Serambi masjid itu tidak hanya untuk sholat. Namun, juga difungsikan sebagai tempat pertemuan alim ulama dan pengajian.
Bahkan pada zaman Sultan HB I, serambi masjid itu digunakan pula sebagai tempat pengadilan agama seperti pernikahan dan perceraian.
Tentu saja, serambi Masjid Gedhe Kauman pada waktu itu juga menjadi tempat berlangsungnya peringatan hari-hari besar keagamaan.
Kemudian, pada tahun yang sama juga dibangun pagongan yang berfungsi sebagai tempat gamelan sekaten.
Pagongan tersebut berada di depan serambi sebelah kanan dan kiri atau utara dan selatan.
Di pagongan inilah tradisi udhik-udhik pada setiap perayaan Grebeg Besar, Mulud dan Syawal dilakukan.
Seiring dengan perkembangannya, masjid jami’ Keraton Yogyakarta diperluas kegiatannya.
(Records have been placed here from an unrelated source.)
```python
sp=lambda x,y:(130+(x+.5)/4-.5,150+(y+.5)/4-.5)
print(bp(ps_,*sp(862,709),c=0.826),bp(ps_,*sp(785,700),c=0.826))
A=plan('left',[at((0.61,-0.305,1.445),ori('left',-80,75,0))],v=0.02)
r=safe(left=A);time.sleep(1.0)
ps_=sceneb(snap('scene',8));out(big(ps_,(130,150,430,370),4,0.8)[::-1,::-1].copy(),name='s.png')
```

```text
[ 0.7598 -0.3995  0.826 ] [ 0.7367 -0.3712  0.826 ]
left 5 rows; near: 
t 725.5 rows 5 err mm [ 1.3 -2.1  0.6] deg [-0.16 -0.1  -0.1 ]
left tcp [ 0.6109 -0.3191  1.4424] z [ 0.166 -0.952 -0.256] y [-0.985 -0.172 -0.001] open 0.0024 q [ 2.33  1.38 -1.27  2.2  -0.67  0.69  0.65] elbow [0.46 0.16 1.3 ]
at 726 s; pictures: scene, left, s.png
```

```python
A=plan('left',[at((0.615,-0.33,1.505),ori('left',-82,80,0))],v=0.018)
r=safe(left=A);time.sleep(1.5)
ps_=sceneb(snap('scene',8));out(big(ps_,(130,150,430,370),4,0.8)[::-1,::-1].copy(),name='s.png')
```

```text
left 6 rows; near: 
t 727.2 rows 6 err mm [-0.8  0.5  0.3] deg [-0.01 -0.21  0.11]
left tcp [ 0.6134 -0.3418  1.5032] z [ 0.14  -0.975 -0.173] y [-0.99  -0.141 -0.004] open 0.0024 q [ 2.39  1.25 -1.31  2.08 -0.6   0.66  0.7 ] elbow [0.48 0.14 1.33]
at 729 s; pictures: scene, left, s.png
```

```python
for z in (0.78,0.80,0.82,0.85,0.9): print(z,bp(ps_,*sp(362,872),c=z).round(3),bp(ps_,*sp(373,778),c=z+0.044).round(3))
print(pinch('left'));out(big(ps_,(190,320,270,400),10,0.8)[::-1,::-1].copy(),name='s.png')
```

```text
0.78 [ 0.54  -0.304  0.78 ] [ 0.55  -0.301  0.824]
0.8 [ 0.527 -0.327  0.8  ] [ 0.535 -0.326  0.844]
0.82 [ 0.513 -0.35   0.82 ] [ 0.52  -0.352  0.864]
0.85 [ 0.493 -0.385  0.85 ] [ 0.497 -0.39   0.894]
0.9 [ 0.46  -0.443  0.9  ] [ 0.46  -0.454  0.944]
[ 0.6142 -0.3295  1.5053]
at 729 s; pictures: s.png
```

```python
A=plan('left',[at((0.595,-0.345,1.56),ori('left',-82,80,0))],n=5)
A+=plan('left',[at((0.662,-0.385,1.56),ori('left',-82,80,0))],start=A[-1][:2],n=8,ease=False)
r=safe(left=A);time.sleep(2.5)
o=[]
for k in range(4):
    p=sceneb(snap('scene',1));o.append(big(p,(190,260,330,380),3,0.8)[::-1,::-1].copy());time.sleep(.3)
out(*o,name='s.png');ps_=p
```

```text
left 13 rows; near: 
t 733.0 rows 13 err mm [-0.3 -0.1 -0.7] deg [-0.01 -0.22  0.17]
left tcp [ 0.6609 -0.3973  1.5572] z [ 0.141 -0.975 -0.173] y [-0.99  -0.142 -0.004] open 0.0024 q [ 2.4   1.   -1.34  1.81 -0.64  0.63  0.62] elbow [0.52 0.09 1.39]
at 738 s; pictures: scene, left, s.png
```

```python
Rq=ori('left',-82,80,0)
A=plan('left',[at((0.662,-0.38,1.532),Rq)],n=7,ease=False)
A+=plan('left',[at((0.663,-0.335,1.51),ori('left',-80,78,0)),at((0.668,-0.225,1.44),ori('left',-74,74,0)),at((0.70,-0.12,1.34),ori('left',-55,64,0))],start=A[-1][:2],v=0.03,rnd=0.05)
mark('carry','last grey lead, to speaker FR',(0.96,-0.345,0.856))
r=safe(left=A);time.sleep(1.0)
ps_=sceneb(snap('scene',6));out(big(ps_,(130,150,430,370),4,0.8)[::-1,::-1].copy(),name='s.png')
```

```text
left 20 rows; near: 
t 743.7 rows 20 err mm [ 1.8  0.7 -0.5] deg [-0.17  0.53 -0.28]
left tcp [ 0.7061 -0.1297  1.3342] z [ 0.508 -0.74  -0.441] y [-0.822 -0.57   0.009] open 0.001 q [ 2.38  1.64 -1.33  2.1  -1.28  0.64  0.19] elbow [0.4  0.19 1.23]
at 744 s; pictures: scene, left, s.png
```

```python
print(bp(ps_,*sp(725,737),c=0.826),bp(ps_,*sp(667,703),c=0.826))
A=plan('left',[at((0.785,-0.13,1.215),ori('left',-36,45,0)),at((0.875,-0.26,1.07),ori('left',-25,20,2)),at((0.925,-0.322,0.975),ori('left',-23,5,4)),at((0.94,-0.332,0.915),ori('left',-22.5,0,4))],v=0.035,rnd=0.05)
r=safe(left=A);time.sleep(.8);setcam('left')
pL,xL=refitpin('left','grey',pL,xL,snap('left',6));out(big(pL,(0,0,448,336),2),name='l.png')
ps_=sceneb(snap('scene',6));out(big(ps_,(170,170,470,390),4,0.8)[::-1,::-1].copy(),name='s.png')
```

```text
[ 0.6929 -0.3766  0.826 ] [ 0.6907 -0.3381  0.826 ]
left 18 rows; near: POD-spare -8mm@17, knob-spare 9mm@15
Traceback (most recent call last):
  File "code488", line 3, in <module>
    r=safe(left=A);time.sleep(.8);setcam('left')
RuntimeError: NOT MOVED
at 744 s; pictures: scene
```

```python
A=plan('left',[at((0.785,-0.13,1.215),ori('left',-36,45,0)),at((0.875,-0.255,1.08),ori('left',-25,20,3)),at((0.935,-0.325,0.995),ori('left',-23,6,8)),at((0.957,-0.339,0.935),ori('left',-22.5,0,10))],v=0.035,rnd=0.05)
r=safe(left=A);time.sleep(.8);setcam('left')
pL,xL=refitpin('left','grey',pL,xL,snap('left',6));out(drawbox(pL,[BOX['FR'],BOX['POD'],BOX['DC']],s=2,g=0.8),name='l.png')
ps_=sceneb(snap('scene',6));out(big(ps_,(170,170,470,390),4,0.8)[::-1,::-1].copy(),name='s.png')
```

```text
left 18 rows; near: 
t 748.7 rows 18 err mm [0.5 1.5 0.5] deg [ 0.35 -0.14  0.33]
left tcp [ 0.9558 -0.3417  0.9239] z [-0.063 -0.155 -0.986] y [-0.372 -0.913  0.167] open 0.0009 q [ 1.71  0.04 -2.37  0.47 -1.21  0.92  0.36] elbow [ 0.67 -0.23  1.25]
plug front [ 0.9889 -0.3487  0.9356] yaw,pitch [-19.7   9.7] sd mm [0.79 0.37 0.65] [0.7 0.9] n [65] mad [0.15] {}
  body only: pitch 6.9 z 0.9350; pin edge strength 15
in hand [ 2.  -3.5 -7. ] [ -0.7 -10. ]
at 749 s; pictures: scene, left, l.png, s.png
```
Lalu, Sultan HB I membuatkan permukiman bagi para pengurus atau takmir masjid. Kepengurusan masjid dipegang seorang abdi dalem penghulu.
Dalam pelaksanaan tugas-tugasnya, penghulu keraton dibantu oleh abdi dalem ketib, modin, marbot, dan pamethakan, serta abdi dalem kaji selusinan dan barjamangah.
Sebagian dari para abdi dalem itu dibuatkan rumah di sekitar masjid, sehingga tempat tersebut kemudian disebut Pakauman.
Sesudah berkembang menjadi permukiman atau perkampungan, tempat itu kemudian menjadi kampung Kauman.
Jauh sesudah pergantian raja, pada tahun 1840 Masehi Sultan HB VI melengkapi lagi bangunan masjid itu dengan regol atau pintu gerbang yang disebut gapura.
Pembangunan gapura itu ditandai dengan sengkalan Pandhita Nenem Sabdo Tunggal, yang berarti tahun 1767 Jawa atau 1840 Masehi.